- Other names: WABS

= Warsaw breakage syndrome =

Warsaw breakage syndrome (Warsaw syndrome, WABS) is a rare genetic condition. As of 2026, 26 cases have been documented in the medical literature. Its clinical manifestations affect several organ systems, and include microcephaly and severe growth retardation, among others.

==Signs and symptoms==
The signs and symptoms of Warsaw breakage syndrome include:
- Severe pre- and postnatal growth retardation
- Microcephaly
- Intellectual disability
- Dysmorphic features
  - Small and elongated face
  - Narrow bifrontal diameter
  - Prominent cheeks
  - Small nares
  - Flat philtrum
  - Relatively large mouth
  - Bilateral epicanthal folds
  - High-arched palate
  - Microretrognathism
  - Coloboma of the optic disc
  - Strabismus
  - Cup-shaped ears
  - Sensorineural deafness
  - Short neck
  - Jugular hypoplasia
- Cardiac features
  - Ventricular septal defect
  - Tetralogy of Fallot
- Sketelal features
  - Clinodactyly of the fifth fingers
  - Syndactyly of the second and third toes
  - Small thumbs
  - Small fibulae
- Others
  - Abnormal skin pigmentation
  - Single palmar crease

The Israeli Health Ministry describes the condition manifestation as "characterized by smaller than average head circumference (microcephaly) as early as the embryonic stage, intrauterine growth restriction (IUGR) as well as postnatal growth restriction (dwarfism). Furthermore, patients born with this condition experience hearing impairments, moderate to significant developmental delays, skeletal disorders, and heart disorders (40%), as well as disorders of various body systems such as the renal and urogenital systems. In some patients, blood tests indicate increased chromosome fragility. Some fetuses die in utero (intrauterine fetal demise)."

==Genetics==

This condition is caused by mutations in the DDX11 gene.

DDX11 mutation that causes WABS is described at US National Library of Medicine:
The DDX11 gene provides instructions for making an enzyme called ChlR1. This enzyme functions as a helicase. Helicases are enzymes that attach (bind) to DNA and temporarily unwind the two spiral strands (double helix) of the DNA molecule. This unwinding is necessary for copying (replicating) DNA in preparation for cell division, and for repairing damaged DNA and any errors that are made when DNA is copied. In addition, after DNA is copied, ChlR1 plays a role in ensuring proper separation of each chromosome during cell division. By helping repair errors in DNA and ensuring proper DNA replication, the ChlR1 enzyme is involved in maintaining the stability of a cell's genetic information.

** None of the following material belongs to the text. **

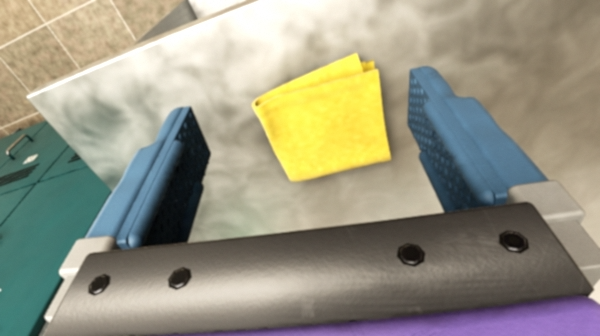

DDX11 gene mutations severely reduce or completely eliminate ChlR1 enzyme activity. As a result, the enzyme cannot bind to DNA and cannot unwind the DNA strands to help with DNA replication and repair. A lack of functional ChlR1 impairs cell division and leads to an accumulation of DNA damage. This DNA damage can appear as breaks in the DNA, giving the condition its name. It is unclear how these problems in DNA maintenance lead to the specific abnormalities characteristic of Warsaw breakage syndrome.

This gene encodes an iron-sulfur containing DNA helicase that belongs to the Fe–S DNA helicases. This protein interacts with the 9-1-1 checkpoint complex protein.

The inheritance pattern is autosomal recessive. A 2019 study estimated carrier frequency in the Ashkenazi Jewish population to be 1.47%, or 1 in 68. It was hypothesized that homozygosity for the pathogenic mutation results in a high rate of spontaneous abortion, explaining the discrepancy between the carrier frequency and documented cases of WABS.

===Differential diagnosis===
The DDX should be based on the following:
- Bloom syndrome
- Cornelia de Lange syndrome
- Fanconi anemia
- Nijmegen breakage syndrome
- Roberts syndrome
- Xeroderma pigmentosum

==Treatment==
There is no known curative treatment for this condition presently. Management is supportive.

==History==
This condition was first described in 2010.